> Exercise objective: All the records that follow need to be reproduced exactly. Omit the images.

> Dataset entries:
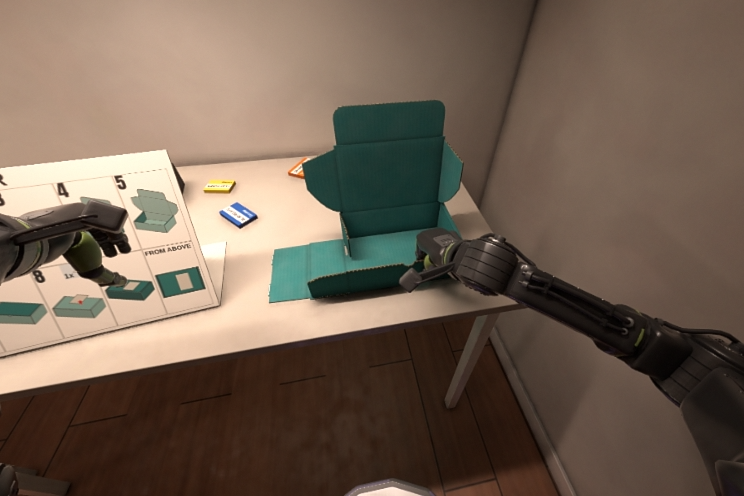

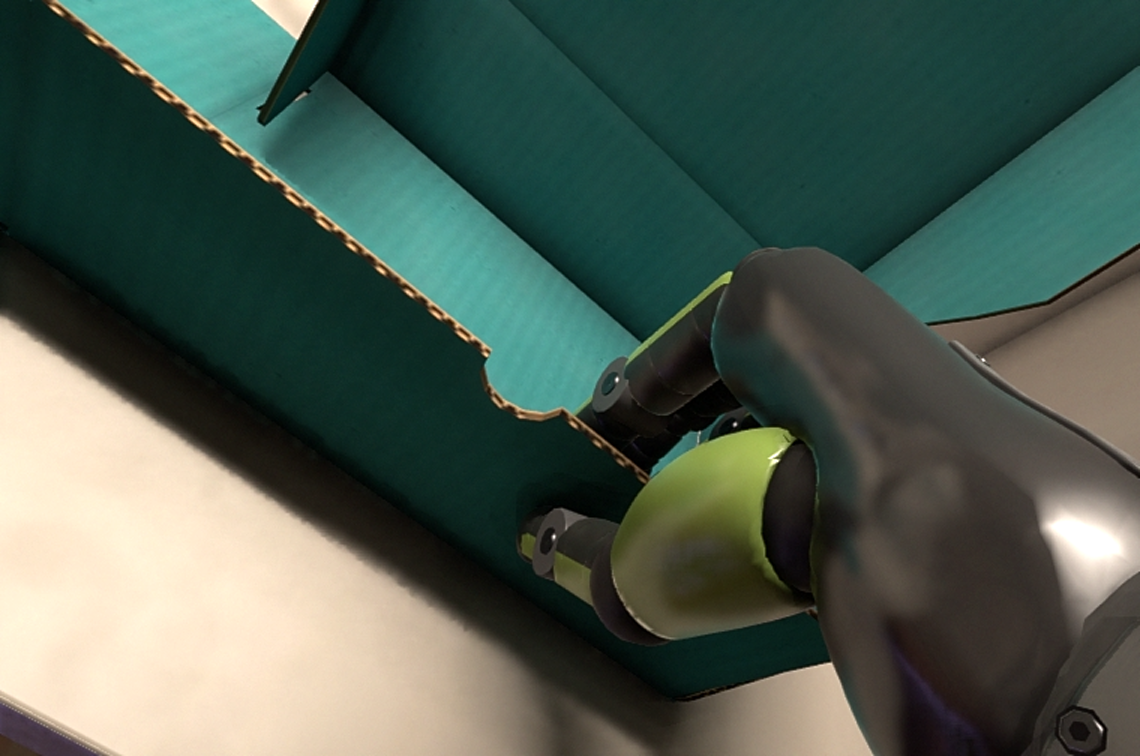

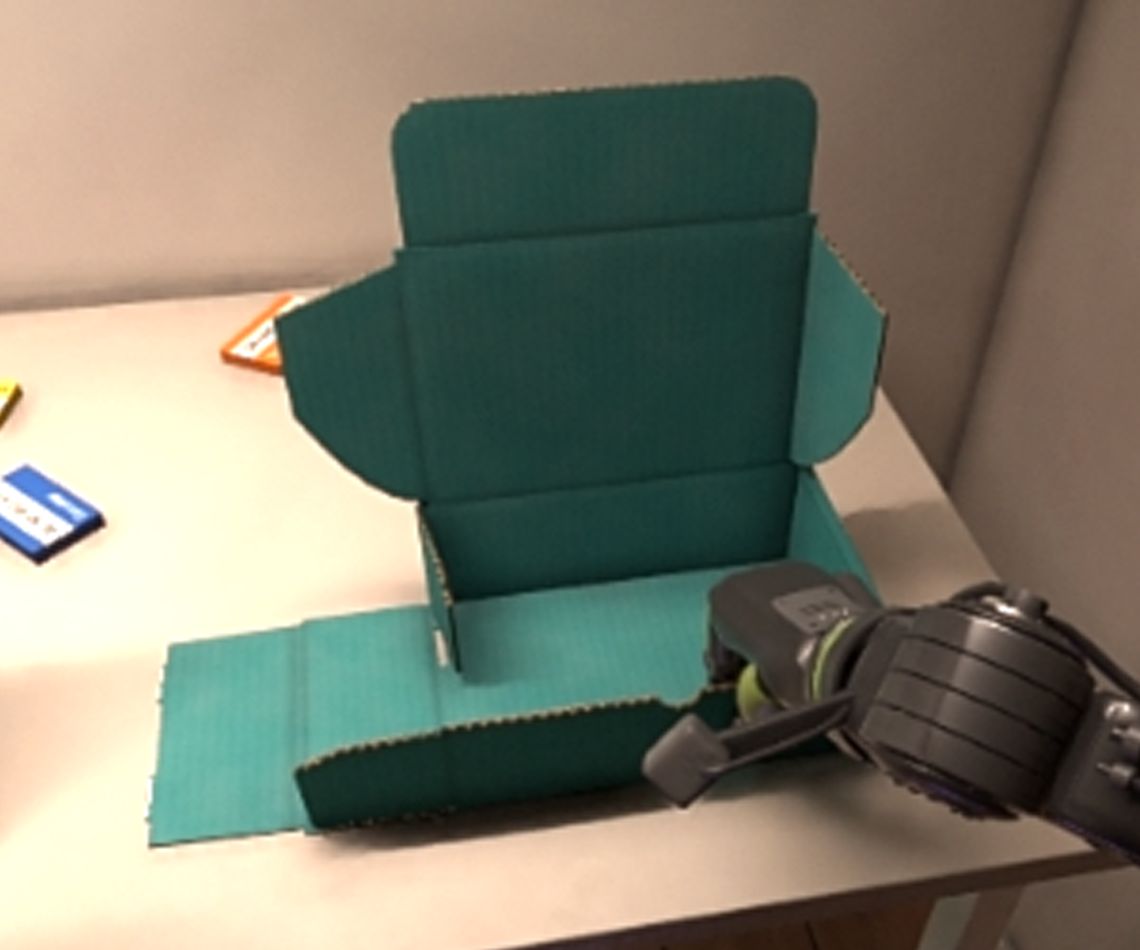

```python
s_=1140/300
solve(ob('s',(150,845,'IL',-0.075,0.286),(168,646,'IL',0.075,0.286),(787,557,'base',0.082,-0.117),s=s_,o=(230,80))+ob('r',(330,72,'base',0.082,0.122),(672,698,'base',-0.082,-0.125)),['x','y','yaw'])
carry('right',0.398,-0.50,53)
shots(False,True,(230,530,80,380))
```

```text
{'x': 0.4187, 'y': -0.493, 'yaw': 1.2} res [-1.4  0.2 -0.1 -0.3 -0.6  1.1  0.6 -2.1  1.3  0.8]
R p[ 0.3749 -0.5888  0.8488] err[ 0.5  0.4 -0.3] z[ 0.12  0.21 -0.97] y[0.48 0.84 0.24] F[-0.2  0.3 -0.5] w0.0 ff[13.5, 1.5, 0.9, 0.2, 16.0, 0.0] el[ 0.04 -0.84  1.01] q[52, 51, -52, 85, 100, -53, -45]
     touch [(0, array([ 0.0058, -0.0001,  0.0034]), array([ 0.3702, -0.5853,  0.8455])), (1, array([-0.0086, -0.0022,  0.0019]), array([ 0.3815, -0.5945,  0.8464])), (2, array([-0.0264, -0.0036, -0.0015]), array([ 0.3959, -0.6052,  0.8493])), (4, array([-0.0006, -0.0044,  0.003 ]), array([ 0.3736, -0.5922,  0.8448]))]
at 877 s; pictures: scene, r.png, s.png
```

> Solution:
```python
s_=1140/300
solve(ob('s',(150,845,'IL',-0.075,0.286),(168,646,'IL',0.075,0.286),(787,557,'base',0.082,-0.117),s=s_,o=(230,80))+ob('r',(330,72,'base',0.082,0.122),(672,698,'base',-0.082,-0.125)),['x','y','yaw'])
carry('right',0.398,-0.50,53)
shots(False,True,(230,530,80,380))
```

```text
{'x': 0.4187, 'y': -0.493, 'yaw': 1.2} res [-1.4  0.2 -0.1 -0.3 -0.6  1.1  0.6 -2.1  1.3  0.8]
R p[ 0.3749 -0.5888  0.8488] err[ 0.5  0.4 -0.3] z[ 0.12  0.21 -0.97] y[0.48 0.84 0.24] F[-0.2  0.3 -0.5] w0.0 ff[13.5, 1.5, 0.9, 0.2, 16.0, 0.0] el[ 0.04 -0.84  1.01] q[52, 51, -52, 85, 100, -53, -45]
     touch [(0, array([ 0.0058, -0.0001,  0.0034]), array([ 0.3702, -0.5853,  0.8455])), (1, array([-0.0086, -0.0022,  0.0019]), array([ 0.3815, -0.5945,  0.8464])), (2, array([-0.0264, -0.0036, -0.0015]), array([ 0.3959, -0.6052,  0.8493])), (4, array([-0.0006, -0.0044,  0.003 ]), array([ 0.3736, -0.5922,  0.8448]))]
at 877 s; pictures: scene, r.png, s.png
```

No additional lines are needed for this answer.